Enigma 1153: Luconacci numbers

From New Scientist #2309, 22nd September 2001 [link]

In the Fibonacci sequence the first two terms are 1 and 1, and each subsequent term is the sum of the previous two terms; so the sequence starts 1, 1, 2, 3, 5. Less well known is the Lucas sequence, whose first two terms are 1 and 3, and each subsequent term is the sum of the previous two terms; so the sequence starts 1, 3, 4, 7, 11. In the Tribonacci sequence (so named by Mark Feinberg) the first three terms are 1, 1 and 2, as in the Fibonacci sequence, and each subsequent term is the sum of the previous three terms; so it starts 1, 1, 2, 4, 7.

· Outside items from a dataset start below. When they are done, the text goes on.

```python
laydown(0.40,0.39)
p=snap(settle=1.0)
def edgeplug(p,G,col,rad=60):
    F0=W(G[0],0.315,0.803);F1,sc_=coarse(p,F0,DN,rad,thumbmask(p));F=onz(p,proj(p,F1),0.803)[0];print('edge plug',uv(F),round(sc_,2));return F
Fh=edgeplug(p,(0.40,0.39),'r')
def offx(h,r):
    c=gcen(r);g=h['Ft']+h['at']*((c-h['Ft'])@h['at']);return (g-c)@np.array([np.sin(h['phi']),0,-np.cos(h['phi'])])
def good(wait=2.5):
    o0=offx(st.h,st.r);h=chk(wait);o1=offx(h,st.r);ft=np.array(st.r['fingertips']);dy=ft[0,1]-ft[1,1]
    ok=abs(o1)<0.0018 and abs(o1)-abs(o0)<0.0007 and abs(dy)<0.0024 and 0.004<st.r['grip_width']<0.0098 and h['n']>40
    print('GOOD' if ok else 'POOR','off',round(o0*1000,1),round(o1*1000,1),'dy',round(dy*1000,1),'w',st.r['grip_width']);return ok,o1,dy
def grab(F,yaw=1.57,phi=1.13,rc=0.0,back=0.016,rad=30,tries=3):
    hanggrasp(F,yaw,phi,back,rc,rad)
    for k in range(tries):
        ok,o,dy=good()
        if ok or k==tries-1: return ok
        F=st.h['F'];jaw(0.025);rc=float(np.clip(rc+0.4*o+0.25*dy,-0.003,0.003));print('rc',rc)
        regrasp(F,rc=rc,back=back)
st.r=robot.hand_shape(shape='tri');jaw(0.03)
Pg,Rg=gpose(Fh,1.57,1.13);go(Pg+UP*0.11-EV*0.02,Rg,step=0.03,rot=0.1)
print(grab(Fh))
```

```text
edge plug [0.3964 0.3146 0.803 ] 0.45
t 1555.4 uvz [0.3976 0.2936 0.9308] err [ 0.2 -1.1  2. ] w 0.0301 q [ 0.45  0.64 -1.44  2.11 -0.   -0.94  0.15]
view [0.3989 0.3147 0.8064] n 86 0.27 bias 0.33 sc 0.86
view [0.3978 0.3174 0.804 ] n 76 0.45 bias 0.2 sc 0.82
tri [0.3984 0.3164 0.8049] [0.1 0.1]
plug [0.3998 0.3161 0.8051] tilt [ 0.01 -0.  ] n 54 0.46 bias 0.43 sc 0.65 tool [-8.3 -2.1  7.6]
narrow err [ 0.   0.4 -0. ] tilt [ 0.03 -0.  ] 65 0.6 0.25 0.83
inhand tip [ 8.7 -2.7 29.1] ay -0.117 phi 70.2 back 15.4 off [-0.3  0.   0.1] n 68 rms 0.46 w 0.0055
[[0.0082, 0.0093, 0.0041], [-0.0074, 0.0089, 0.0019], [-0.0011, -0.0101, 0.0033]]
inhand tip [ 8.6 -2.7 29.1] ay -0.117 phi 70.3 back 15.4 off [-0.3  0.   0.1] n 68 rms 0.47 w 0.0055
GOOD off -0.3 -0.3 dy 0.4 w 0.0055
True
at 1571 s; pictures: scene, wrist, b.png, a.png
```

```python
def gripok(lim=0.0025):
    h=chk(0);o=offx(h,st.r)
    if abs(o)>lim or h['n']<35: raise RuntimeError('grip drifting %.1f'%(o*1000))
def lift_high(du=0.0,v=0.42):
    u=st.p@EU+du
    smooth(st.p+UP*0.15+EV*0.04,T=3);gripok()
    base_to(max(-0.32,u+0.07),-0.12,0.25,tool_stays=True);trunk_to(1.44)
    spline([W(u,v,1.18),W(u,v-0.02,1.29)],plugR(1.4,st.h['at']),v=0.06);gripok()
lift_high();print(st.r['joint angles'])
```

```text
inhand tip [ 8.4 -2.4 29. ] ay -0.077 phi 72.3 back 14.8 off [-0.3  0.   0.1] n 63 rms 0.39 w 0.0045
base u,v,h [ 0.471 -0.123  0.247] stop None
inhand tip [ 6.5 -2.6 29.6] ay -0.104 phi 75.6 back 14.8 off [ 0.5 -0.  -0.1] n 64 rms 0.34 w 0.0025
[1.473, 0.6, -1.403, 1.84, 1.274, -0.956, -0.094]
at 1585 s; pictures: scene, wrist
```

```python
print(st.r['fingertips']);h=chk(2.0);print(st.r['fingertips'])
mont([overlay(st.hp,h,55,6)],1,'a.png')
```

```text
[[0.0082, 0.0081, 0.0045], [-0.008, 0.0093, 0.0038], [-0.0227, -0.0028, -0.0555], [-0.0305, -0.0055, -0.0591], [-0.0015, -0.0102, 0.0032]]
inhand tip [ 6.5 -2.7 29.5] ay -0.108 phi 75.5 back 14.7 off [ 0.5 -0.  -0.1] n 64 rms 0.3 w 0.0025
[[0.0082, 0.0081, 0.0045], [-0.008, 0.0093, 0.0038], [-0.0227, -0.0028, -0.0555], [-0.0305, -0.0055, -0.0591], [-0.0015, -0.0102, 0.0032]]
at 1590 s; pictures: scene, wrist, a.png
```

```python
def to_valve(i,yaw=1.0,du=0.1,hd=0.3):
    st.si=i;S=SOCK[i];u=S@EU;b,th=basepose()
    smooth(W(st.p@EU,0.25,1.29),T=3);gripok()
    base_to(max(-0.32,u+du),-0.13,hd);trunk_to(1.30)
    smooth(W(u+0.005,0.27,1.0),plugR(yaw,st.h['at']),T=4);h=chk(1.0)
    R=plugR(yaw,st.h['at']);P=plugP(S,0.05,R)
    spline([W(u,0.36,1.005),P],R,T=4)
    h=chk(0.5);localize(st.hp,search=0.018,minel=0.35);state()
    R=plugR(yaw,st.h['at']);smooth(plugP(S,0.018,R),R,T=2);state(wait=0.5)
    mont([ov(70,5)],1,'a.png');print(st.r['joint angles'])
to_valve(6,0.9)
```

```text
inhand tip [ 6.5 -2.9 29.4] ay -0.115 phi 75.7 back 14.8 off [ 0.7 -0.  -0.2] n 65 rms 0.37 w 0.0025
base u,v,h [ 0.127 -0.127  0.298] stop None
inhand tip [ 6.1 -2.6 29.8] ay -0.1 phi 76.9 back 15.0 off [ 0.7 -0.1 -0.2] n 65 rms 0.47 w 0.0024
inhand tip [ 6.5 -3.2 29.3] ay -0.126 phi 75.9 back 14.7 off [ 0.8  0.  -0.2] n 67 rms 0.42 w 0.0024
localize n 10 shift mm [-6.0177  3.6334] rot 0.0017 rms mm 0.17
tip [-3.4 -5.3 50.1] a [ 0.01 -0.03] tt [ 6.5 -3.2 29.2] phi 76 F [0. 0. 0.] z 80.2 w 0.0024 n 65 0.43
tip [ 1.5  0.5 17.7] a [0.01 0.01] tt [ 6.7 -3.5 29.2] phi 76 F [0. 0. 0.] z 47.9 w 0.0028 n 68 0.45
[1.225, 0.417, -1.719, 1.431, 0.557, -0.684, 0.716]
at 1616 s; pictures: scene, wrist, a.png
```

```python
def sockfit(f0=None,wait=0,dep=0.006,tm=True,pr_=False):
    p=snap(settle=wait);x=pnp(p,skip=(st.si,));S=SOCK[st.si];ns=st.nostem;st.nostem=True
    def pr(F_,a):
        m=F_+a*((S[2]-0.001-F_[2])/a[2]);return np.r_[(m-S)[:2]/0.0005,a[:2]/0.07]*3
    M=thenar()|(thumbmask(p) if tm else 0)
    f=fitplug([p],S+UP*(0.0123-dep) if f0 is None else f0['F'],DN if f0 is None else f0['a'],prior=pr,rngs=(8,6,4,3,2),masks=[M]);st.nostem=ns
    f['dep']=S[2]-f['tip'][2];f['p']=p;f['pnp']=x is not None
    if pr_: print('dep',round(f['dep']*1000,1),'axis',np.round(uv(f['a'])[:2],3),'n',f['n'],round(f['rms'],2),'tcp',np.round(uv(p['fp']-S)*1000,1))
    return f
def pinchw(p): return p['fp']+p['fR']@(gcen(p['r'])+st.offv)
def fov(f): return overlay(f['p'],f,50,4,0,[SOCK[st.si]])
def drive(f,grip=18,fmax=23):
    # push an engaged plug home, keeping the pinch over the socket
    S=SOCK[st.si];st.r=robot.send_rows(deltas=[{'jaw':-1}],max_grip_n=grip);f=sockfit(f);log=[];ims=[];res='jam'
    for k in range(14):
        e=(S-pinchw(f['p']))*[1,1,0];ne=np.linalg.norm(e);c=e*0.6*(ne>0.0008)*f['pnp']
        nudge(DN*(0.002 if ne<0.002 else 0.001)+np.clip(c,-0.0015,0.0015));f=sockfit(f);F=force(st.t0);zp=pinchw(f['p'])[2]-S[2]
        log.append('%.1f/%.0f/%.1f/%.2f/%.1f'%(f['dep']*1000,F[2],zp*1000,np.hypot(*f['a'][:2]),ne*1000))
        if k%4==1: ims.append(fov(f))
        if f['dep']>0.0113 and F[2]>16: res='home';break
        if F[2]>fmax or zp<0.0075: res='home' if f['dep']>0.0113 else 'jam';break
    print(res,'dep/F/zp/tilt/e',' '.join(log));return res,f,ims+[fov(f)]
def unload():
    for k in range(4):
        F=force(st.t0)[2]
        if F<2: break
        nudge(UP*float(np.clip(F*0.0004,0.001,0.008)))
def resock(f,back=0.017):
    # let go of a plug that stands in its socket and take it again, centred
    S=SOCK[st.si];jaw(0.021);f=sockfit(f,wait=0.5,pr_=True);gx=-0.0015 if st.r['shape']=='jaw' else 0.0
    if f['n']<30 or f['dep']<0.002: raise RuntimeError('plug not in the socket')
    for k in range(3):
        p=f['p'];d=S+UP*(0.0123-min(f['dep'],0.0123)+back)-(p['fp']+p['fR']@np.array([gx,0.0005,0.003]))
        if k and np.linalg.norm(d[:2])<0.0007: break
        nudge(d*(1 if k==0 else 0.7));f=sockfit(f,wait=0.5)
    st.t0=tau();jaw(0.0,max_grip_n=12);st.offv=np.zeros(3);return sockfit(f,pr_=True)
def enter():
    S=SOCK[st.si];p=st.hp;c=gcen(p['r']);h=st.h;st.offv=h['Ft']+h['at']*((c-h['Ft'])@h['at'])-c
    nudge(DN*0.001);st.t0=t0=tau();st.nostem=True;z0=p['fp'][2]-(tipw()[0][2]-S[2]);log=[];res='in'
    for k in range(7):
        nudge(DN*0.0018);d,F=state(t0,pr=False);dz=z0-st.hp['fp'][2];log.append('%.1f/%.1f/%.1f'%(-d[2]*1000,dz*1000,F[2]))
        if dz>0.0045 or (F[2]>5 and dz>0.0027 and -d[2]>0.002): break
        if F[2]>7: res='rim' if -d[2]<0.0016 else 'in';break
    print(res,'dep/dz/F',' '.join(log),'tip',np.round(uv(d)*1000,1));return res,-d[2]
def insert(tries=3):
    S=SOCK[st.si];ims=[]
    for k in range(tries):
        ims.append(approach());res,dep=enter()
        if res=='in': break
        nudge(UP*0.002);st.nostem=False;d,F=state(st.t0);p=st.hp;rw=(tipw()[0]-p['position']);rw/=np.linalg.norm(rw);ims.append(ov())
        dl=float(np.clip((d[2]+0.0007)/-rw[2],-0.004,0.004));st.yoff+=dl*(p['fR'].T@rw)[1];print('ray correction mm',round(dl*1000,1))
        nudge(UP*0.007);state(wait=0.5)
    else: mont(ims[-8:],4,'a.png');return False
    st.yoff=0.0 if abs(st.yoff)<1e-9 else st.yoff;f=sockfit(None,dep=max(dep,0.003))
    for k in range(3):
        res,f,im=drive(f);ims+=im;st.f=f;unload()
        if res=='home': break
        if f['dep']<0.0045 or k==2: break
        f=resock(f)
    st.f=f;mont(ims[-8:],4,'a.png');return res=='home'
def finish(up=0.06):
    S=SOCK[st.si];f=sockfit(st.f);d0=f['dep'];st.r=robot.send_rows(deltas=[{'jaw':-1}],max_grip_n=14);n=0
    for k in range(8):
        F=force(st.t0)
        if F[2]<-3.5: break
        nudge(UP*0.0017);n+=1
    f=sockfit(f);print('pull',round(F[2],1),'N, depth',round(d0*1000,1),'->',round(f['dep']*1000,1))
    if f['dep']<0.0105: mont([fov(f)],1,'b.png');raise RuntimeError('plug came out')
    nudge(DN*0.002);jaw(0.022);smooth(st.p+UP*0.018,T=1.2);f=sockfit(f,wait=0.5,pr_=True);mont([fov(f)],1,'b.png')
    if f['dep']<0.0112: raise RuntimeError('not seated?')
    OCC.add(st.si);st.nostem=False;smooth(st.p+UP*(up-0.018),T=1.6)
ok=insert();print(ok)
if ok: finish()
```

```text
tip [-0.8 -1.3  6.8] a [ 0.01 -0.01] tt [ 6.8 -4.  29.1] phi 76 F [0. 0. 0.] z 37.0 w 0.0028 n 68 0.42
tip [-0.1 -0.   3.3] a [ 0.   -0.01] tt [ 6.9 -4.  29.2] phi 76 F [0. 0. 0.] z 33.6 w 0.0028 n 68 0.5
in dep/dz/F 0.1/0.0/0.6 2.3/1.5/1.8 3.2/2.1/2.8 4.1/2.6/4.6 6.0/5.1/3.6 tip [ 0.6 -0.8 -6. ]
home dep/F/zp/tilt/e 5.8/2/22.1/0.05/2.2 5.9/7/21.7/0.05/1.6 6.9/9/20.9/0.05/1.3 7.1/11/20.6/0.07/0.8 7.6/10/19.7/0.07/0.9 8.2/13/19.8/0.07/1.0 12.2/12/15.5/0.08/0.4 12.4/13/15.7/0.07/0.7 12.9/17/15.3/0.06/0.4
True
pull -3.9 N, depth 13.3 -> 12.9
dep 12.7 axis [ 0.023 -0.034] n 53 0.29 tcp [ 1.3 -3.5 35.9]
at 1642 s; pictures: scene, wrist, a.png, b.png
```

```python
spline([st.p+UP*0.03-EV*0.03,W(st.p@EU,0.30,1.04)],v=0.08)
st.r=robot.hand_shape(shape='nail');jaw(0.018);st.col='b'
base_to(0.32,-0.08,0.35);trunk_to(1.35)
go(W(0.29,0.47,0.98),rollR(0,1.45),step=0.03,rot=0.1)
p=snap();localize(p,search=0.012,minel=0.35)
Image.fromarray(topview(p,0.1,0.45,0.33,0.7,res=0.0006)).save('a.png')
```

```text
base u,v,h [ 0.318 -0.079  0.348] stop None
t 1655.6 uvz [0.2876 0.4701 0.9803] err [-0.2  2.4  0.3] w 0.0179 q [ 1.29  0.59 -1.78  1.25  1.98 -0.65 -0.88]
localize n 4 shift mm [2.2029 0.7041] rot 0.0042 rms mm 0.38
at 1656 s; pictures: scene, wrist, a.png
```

Harry, Tom and I were looking to find a 2-digit Fibonacci number, a 2-digit Lucas number and a 2-digit Tribonacci number that used six different digits. We each found a different solution; our three Fibonacci numbers were all different from each other; our three Lucas numbers were all different from each other; and our three Tribonacci numbers were all different from each other. None of the numbers in my solution appeared in either Harry’s or Tom’s solution.

List in ascending order the numbers in my solution.

[enigma1153]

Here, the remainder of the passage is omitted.